歌の解釈はとても小生には難解で言葉に及びません。鎌倉幕府が台頭する中で後鳥羽法皇(承久の乱後、隠岐に離流)の時代歌どころとして官位をあげる事を晩年まで倦くことなく追及。

「一月一日 少年ノ中将多シ」
「一月廿ニ日 除目遅ク聞ク。内心甚ダ冷シ」
「十月廿ニ日 正二位ハ人臣ノ極位ナリ。乱世ニ逢ワザレバ、争カ之ニ除センヤ。身上ノ得分ト謂フベシ。尤モ稀代ノ珍事ナリ。心中甚ダ自愛ス」

又平安文化が終焉していく中で京が無政府状況となって群盗横行、放火等苦慮する有様や宮づとめで天皇や上皇の動きに合わせて何度も衣装を変えついて歩く苦労等が延々と書かれています。

「二月六日 北辺毘沙門堂ノ南ニ群盗入ルト云々」
「七月四日 去ル夜、三条坊門猪隅ニ炎上アリト云々。(中略)群盗車ニ乗リ、入ラントス。距テ戦フノ間、火ヲ作ク。一町許リ焼ク」
「四月廿日 年号毎日改ムト雖モ、乱世ヲ改メザレバ、何ノ益カアラン」
「二月十五日 風雪。甚ダ寒ク・・。今朝、召シニ預カル遊君、各々ニハ衣裳ヲ賜フト云々。予ノ如キ貧人、此ノ中ニ入ラズ」
「五月廿六日 予、燈暗ク、目見エザル間、明日書キ進ラスベキ由、宗長・清範ニ触レテ退出ス。老眼疲レニ依リテナリ。御共ニ参ジテ退出ス。

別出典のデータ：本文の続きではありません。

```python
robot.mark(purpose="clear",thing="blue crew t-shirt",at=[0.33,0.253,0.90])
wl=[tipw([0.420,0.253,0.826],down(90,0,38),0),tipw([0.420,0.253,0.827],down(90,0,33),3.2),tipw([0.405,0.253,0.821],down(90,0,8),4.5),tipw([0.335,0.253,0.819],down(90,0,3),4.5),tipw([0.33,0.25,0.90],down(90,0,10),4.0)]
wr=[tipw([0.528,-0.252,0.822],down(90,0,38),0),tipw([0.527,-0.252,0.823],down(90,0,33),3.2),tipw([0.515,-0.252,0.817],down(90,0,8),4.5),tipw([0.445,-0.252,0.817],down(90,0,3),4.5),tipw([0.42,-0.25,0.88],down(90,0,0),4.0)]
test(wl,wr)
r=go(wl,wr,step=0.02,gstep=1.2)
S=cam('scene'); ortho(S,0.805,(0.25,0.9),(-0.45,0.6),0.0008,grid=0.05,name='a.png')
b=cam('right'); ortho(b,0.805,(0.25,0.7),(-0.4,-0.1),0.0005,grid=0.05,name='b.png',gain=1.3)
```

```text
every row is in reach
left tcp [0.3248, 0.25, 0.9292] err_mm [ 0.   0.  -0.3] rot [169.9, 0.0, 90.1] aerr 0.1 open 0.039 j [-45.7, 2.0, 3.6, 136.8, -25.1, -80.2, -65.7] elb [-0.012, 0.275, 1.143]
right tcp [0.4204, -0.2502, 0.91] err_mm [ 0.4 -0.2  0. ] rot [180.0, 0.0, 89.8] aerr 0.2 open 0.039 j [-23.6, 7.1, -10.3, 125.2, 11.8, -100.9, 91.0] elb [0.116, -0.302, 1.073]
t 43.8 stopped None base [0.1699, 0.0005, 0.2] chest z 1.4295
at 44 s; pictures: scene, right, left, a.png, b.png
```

身体疲レ痛ム。辛苦極マリ無シ。久シク御前ニ座ス故ナリ。終夜病悩、須ク家ニ帰ルベシ」
「相励ムモ益無キノ身、奔走老身ノ身、病ト不具ト、心中更ニ為方(せんかた)無シ。妻子ヲ棄テ、家園ヲ離レテ、荒屋ニ臥ス。雨、寝所ニ漏ル。終夜無聊。浮生何レノ日ニカ、一善ヲ修セザラン。悲シキ哉。」
「一月九日 明後日行啓ニ参ズベシト。予云フ、行啓トハ何事ゾ。答エテ云フ、東宮ノ行啓ナリト。問ヒテ云フ、東宮トハ誰人ノ御事ゾヤト。」
「甚ダ由無キ官任ナリ」(何も「定家明月記私抄(全)」より)

冷泉家から本書の一部を借り受けたりしながら難解な本書を戦時中から四十数年間向き合い続けた著者の労作です。わからないなりに少し中世に触れた気分です。

「歌人藤原定家の日記『明月記』の國書刊行会版(明治四十四年刊)を手にしたのは、戦時中のことであった。また、藤原定家の和歌の中に、世界文学においての、最高水準に達したものがあることに気付いたのも同じく戦時中の事であった。しかしこの歌人の『明月記』は、いわば幻の書であった。多くの人がその存在をしり、それが晦渋な漢文で書かれているために、通して読む人はほとんどいなくて、しかもこの日記からの引用文ばかりが国文学や国史の研究書に実に頻繁に引用されている。あたかも『明月記』は、部分引用されるためだけに存在してるかの観があった。誰もがその名を知りながら、少数の専門家を除いては、誰もが読み通したことがないという、それは異様な幻の書であった。戦時中から四十数年間、私はぼつぼつとこの幻と付き合って来た。定家が三十歳になったところを、三十歳の私が読み、定家が五十歳のところを、五十歳の私が読み、という風にして付き合って来た・・・。」(「定家明月記私抄(全)」後記ー幻の書 より)

宮崎駿監督が自分の映画で最も影響を受けたのは堀田善衞氏だそうです。